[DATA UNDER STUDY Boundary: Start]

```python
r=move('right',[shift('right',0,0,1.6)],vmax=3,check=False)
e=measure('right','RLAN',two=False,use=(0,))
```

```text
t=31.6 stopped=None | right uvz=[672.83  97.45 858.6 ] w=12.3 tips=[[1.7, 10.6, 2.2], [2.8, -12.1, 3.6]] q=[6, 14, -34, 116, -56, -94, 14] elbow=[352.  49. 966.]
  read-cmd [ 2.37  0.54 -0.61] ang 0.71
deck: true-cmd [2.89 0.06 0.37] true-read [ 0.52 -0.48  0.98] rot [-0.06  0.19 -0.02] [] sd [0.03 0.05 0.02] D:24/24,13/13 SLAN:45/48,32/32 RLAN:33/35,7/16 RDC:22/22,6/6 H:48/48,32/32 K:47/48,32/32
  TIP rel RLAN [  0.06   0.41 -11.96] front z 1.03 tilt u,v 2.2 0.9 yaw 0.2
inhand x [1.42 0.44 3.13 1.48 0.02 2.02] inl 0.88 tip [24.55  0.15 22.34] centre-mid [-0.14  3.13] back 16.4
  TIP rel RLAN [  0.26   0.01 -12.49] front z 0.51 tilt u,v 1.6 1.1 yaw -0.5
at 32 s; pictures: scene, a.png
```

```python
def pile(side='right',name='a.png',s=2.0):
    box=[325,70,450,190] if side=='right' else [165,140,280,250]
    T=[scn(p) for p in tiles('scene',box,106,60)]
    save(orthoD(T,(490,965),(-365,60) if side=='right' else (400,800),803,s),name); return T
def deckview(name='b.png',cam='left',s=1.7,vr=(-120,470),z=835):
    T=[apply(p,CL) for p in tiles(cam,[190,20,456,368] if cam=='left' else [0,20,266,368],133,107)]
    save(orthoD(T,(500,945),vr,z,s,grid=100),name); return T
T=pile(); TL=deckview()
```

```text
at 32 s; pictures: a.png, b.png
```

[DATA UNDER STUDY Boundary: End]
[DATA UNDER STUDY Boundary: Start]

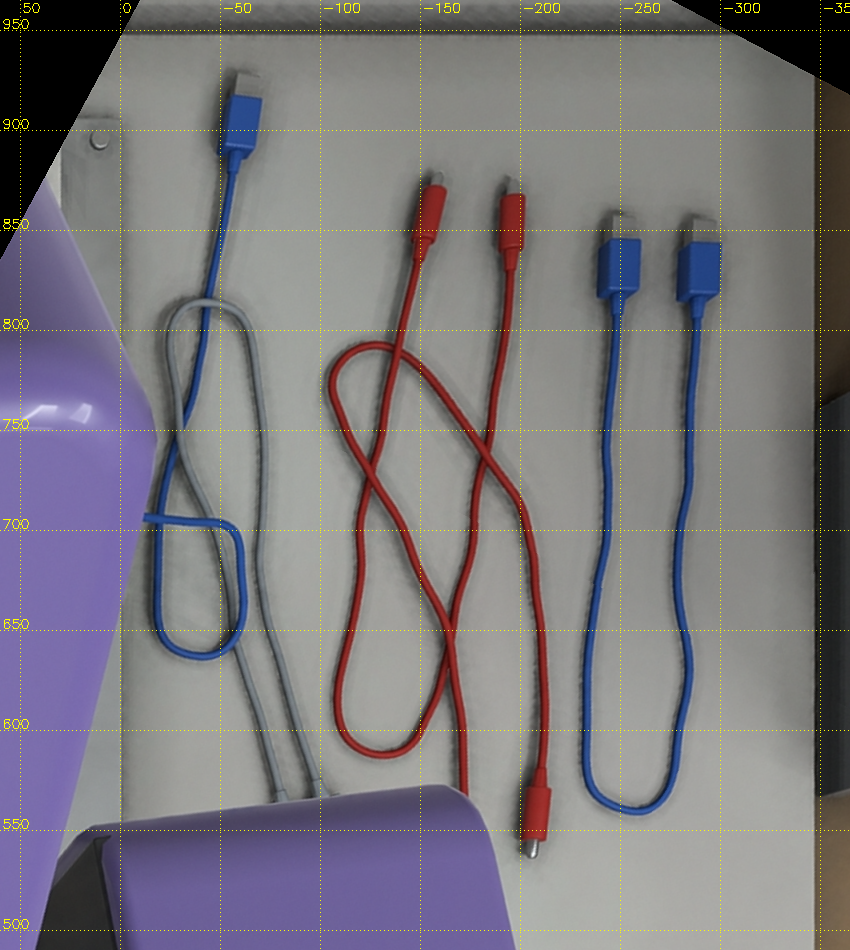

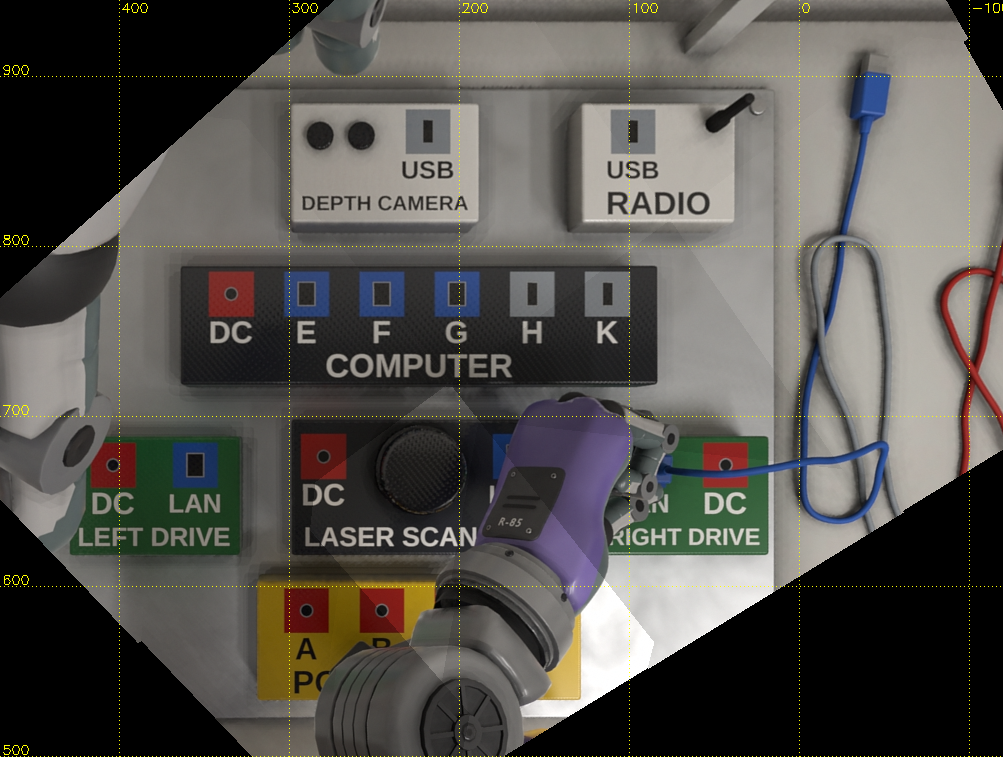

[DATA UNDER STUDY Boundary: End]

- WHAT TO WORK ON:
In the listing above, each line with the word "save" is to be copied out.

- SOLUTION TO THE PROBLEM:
    save(orthoD(T,(490,965),(-365,60) if side=='right' else (400,800),803,s),name); return T
    save(orthoD(T,(500,945),vr,z,s,grid=100),name); return T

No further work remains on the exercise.